As other countries tread the path of national renewal and the revision of constitutional settlements, it will be interesting to see where the newly unleashed political currents in Portugal might head. Indeed, the country best positioned for radical change is France if current polling is to be believed. Historically Francophile, Portugal may well look towards that example in the coming years, following the cultural and political lead of the republic on which its constitution was originally modelled and where three million ethnic Portuguese now live.
This is a more likely path for the Portuguese right than that of Missão, a Brazilian young right party which has garnered much attention among the online right for its embrace of the language of Meritocracy and the aesthetics of Bukelism. Brazil being a fellow Lusophone country, some have suggested that Portugal would be a natural destination for the spread of this sort of movement. A Portuguese branch has indeed been established, but has yet to garner any significant support even compared to its performance in Brazil.
Yet, as with most former colonial metropoles on the continent, both the political class and the voters in Portugal still tend to look down on forms and ideas spawned in the Americas, at least outside of corporate practice and restaurant menus.
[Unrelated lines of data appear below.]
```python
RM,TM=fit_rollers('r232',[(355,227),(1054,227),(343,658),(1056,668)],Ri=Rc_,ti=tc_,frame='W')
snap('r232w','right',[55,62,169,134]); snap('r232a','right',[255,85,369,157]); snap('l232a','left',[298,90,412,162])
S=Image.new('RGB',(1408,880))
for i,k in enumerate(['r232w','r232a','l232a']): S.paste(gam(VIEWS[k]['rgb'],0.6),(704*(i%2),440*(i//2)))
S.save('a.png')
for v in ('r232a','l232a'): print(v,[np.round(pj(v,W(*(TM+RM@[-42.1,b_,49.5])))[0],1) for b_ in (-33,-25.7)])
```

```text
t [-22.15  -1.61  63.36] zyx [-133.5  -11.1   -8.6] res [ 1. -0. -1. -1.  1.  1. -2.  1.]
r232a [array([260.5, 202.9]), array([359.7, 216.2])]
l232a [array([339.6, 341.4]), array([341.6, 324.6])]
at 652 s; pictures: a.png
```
Brazilians, in turn, will struggle to influence discourse in Portugal especially among the nationalistically-minded right so long as they continue to label their motherland and host country with such uncomplimentary nicknames as ‘Pernambuco em pé’ or ‘Guiana Brasileira’.
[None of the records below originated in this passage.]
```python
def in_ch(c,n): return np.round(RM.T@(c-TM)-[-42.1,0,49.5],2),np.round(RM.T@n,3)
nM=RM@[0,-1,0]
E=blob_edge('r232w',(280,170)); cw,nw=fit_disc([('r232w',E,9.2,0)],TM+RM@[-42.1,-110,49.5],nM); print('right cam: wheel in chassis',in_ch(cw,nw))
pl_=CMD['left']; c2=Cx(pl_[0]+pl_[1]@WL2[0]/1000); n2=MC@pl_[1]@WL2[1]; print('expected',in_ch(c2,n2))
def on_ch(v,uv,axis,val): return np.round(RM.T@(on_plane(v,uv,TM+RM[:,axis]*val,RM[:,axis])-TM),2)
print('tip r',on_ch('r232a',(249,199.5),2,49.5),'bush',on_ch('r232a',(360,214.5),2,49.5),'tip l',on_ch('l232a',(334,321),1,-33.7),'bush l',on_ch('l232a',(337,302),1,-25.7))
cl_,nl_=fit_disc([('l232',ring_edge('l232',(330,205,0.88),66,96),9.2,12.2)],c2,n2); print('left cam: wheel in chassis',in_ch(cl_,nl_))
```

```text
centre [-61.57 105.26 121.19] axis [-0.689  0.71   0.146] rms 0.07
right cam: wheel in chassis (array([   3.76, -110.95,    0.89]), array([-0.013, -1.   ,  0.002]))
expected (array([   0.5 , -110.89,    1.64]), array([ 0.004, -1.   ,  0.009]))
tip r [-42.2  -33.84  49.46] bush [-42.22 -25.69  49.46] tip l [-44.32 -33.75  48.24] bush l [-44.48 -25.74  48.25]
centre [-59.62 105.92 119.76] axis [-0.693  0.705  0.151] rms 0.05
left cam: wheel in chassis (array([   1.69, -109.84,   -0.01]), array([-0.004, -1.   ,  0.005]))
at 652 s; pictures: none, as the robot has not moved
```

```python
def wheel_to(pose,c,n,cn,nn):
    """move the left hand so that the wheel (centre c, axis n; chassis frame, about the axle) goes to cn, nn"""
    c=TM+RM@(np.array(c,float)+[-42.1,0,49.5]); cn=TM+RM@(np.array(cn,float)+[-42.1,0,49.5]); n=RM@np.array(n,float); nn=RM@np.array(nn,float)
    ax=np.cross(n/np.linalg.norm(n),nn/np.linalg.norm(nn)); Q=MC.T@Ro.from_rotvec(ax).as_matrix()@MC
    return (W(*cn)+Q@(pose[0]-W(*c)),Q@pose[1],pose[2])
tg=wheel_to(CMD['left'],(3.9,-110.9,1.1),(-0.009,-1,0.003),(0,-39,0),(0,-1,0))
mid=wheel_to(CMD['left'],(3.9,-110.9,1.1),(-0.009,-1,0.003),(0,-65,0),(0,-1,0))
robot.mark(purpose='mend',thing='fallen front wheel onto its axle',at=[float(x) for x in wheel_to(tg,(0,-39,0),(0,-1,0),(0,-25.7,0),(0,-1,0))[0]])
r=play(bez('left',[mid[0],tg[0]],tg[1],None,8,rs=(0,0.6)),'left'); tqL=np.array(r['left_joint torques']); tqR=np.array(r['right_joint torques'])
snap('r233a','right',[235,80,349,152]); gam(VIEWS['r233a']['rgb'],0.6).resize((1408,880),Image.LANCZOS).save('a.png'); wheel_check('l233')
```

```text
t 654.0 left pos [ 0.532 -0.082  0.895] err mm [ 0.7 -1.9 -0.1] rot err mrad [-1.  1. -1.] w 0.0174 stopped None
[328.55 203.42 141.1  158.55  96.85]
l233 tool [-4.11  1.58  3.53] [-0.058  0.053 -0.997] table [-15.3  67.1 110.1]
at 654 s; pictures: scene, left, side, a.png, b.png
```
Perhaps Missão will get the 7,500 signatures needed to officially form a political party in Portugal, and go on to take advantage of the Brazilian diaspora in the country — but it is much more likely that either the PSD or Chega will emerge having embraced a fusion of the most salient right-wing issues over the next few electoral cycles as the standard-bearer of the Portuguese right. Portugal remains a much older society than Brazil, and Missão is explicitly a youth-oriented movement. It represents a tone of politics — radically reformist, yet positive and future-oriented — which is easier to land in a country that is seeking to achieve prosperity for the first time, rather than a country which feels it has lost glories it once held. Despite these factors, Chega has been more generous to its youth supporters than comparable European parties, with four MPs being members of its youth wing. Given these factors, it is unsurprising that the party retains deep support among the young, and it is unlikely that an explicitly generational force will emerge as a significant factor in Portuguese politics.